Ah, OK, but what pressure difference do you assume it to be quoted at then? There’s a lot of difference between ACH at 4 Pa or 50 Pa or 100 Pa, for example.

Indeed, here in the UK I think you would need to install trickle ventilators or similar to meet building regs.

There was no pressure applied so whatever the natural pressure difference between indoor and outdoor air is would be what was present. I would assume an essentially zero pressure differential and air exchange due to diffusion/convection through gaps in the vapor barrier.

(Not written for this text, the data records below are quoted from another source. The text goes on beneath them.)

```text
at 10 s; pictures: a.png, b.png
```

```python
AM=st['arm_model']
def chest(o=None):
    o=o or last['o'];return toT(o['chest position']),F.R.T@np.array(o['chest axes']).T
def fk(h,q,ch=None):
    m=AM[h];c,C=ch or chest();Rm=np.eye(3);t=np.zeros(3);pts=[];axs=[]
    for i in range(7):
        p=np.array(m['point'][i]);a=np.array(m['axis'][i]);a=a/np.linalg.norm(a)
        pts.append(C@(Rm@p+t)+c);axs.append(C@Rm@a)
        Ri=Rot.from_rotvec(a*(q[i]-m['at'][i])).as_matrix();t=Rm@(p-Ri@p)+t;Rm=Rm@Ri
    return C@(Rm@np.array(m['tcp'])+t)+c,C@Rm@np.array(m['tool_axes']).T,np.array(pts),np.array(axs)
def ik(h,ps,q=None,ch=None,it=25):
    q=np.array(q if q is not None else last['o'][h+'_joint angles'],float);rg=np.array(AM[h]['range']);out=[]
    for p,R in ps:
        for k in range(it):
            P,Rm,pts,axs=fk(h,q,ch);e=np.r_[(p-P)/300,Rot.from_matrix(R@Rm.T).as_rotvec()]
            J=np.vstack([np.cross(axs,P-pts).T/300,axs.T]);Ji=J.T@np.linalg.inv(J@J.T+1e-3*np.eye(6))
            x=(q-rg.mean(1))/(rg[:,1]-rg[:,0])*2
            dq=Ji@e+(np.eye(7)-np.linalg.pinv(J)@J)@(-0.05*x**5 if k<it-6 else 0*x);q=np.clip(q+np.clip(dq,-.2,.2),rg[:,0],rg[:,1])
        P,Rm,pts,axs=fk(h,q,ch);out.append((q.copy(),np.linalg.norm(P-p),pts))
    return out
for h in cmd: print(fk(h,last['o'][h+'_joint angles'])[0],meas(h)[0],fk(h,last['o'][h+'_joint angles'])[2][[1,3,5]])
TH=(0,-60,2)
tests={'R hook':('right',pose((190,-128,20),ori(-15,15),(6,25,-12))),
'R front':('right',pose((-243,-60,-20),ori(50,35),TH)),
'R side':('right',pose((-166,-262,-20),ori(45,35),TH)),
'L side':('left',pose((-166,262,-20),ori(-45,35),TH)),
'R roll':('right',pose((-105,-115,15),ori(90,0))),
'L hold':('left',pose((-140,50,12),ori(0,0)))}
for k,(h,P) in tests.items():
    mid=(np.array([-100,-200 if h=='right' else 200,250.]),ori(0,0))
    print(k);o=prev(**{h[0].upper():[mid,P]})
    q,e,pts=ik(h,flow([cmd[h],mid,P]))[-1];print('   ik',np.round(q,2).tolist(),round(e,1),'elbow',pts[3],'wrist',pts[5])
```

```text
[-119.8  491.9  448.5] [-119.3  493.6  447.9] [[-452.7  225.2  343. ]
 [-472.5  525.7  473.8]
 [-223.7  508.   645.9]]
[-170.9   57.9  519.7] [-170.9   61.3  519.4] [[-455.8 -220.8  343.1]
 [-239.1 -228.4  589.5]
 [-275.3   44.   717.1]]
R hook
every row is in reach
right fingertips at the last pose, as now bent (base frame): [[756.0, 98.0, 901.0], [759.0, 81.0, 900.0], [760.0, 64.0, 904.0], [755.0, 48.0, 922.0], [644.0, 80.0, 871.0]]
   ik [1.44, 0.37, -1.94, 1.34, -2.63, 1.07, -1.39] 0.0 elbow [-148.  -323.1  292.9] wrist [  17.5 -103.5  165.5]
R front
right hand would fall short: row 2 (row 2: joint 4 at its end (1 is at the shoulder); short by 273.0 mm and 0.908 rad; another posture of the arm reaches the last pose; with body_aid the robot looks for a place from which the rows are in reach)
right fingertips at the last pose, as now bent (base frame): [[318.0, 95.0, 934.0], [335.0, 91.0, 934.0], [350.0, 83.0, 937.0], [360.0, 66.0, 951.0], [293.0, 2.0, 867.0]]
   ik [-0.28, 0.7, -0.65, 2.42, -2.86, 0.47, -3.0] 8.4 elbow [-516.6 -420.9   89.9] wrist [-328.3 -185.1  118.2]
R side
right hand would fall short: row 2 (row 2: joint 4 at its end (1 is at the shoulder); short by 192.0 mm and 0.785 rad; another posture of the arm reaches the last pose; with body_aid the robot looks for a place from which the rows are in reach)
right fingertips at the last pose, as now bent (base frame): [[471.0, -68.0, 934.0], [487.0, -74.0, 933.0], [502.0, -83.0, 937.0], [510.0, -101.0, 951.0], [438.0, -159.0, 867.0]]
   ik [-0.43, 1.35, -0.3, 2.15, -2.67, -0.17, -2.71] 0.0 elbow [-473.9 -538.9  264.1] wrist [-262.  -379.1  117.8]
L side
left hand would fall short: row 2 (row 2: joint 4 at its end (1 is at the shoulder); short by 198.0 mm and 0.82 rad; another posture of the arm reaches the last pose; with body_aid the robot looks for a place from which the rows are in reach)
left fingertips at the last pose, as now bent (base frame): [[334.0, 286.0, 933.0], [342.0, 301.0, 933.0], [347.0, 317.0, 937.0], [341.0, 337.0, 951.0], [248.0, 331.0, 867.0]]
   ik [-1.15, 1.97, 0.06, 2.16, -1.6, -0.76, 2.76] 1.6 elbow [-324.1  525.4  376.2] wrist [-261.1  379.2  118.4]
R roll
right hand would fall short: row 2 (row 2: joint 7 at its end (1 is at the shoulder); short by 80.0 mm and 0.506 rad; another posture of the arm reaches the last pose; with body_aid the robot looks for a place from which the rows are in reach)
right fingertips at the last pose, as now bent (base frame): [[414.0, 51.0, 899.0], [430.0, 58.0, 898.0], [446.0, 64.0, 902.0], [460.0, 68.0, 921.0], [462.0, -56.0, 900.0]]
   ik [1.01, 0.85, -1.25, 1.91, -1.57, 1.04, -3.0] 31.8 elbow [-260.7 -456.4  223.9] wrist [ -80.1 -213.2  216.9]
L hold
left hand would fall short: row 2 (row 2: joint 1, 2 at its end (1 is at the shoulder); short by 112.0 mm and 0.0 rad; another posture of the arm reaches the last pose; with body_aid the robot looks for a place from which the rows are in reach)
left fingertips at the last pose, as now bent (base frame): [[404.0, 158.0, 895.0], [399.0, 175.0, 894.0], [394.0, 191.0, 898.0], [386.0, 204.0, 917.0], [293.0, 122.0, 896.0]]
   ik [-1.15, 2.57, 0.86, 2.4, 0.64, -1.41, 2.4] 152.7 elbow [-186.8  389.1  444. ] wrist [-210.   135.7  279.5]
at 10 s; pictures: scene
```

The house was built in East Berlin a few years after reunification by a Norwegian prefab house company contracted by a german reseller. I don’t think there were any ventilation standards back then and if so noone cared. :sweat_smile: I only saw the structural analysis calculations that were done by hand. For now I’m doing pretty well with the regular manual ventilation (“Stoßlüften”, the German’s favourite sport right after soccer :wink:) but we’ll get a decentralized ventilation system some day.

thank you for the graphs … I assume H_WZ is humidity from your graph . and peaks of humidity almost maps exactly right over top of the variance . so it looks like it might be a very easy error correction to do. but it also looks like temperature causes a bit variance as it shifts the baseline up/down slightly as the temperatures rise and fall. so will i buy a couple ENS160+AHT21($6) and see what I can do with them. as they have eCO2 plus humidity and temperature so it should provide an all in one device for error correction

" For now I’m doing pretty well with the regular manual ventilation (“Stoßlüften”, the German’s favourite sport right after soccer :wink:) but we’ll get a decentralized ventilation system some day."

where I live it too cold for this -10c to -40C for the winter avg of -17c I had air exchange but with icing and the drop in air temp - i now use mainly a dehumidifier to control humidity to keep the house @ 50% and small air exchange to improve air quality. as it cheaper energy wise then multiple air exchanges and reheating it to keep the humidity down-- basically exactly how my electric car controls humidity and cabin heating to minimize energy usage during the winter and cooler months.

You should look into the specs of the sensors you want to order to see how they operate in those conditions. Many of those air quality sensors require exposure to clean/baseline CO2 air for self calibration. Even the SCD40 in it’s default self-calibrating mode requires 400 ppm CO2 exposure around once a week (can be switched off and manually calibrated once).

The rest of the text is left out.